“你问我,我怎么知道,那个时候他拿着20块钱上来就问我没有西洋药,这小子你别看他一会笑一会凶的,弯弯肠子都能编成花,和他做买卖,就得实在,该是多少就是多少,别拿出和别人的那一套,我听说,你还说什么人是随便画几笔,吓唬人,你看你到嘴的鸭子都飞了。”蒋显笑着说,从裤兜里摸出一颗糖,塞给何胜男。
何胜男剜了他一眼,恨恨的抓过糖拨了糖纸放嘴里。
蒋显在旁边看着她,浑身上下娘里娘气的感觉散了些。
半响,何胜男叹了口气说道:“我怎么知道那个做衣裳的是他的对象,我又不认识他,不说了不说了,气死我了,气得我肝疼,娘娘腔,你得请我去吃五个肉包子。”
话音才落,蒋显立马站起来跑了。
有了稳定的渠道,霍笙就不收其他人的衣裳来做了,免得出现意外被人逮到把柄,得不偿失,赵卫东的腿在渐渐变好,走路也不再是一瘸一拐的,不过,这几天他似乎很忙,霍笙几乎都见不到他的影子。

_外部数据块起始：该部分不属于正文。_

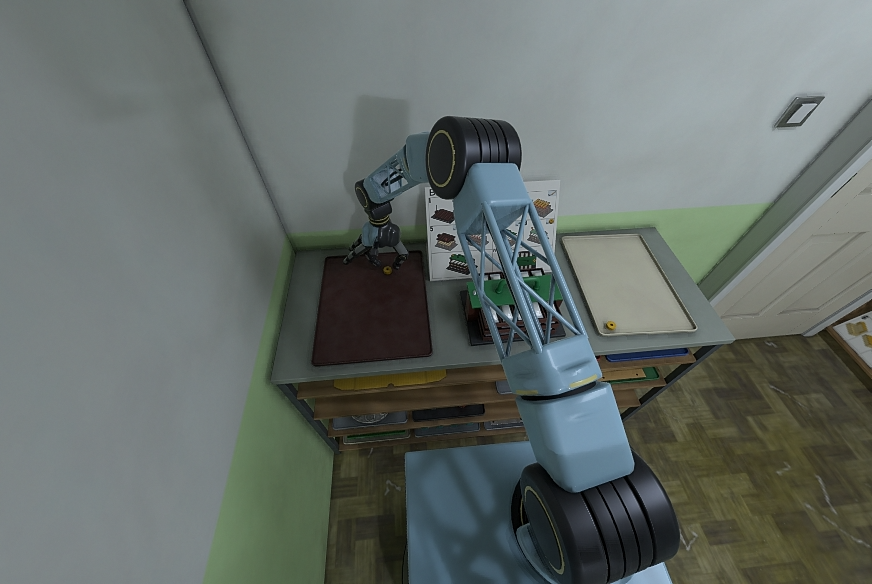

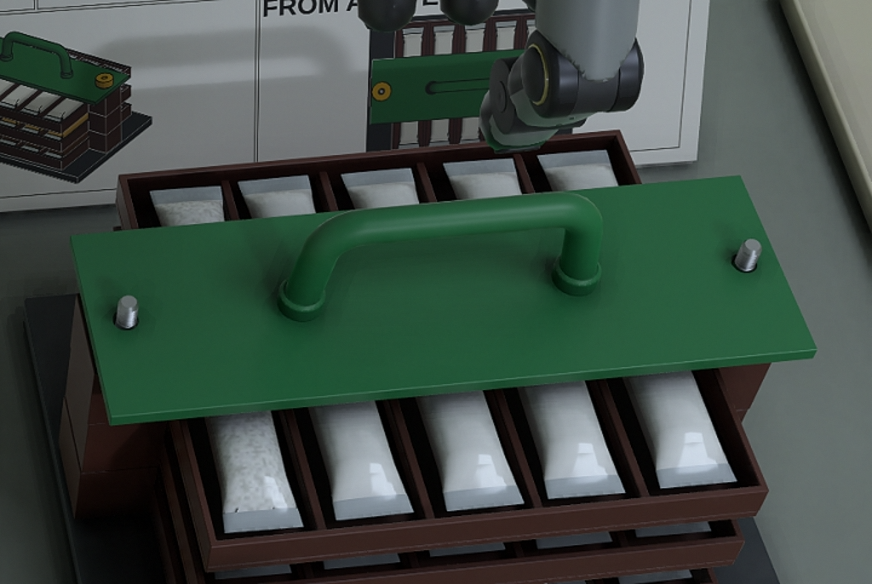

一天半夜,霍笙睡的迷迷糊糊,听到院子门响,她披着衣服推开窗看了看情况,夜色中他看清是赵卫东回来了,这几天早上霍笙要去上工,不是赵卫东走的早就是霍笙走的早,晚上赵卫东都是半夜才回来,两人已经好几天没碰上面了,赵卫东似乎是背着什么回来了,霍笙点了油灯,抓了件衣裳披上,推开门。
“赵卫东?”
“哐啷”的一声,赵卫东把手里的东西放下,用纱布盖好,转头道:“吵到你了。”
霍笙摇了摇头,“没有,就是这几天见不到你,我有事情和你说。”许是才睡醒,霍笙的声音迷迷糊糊的。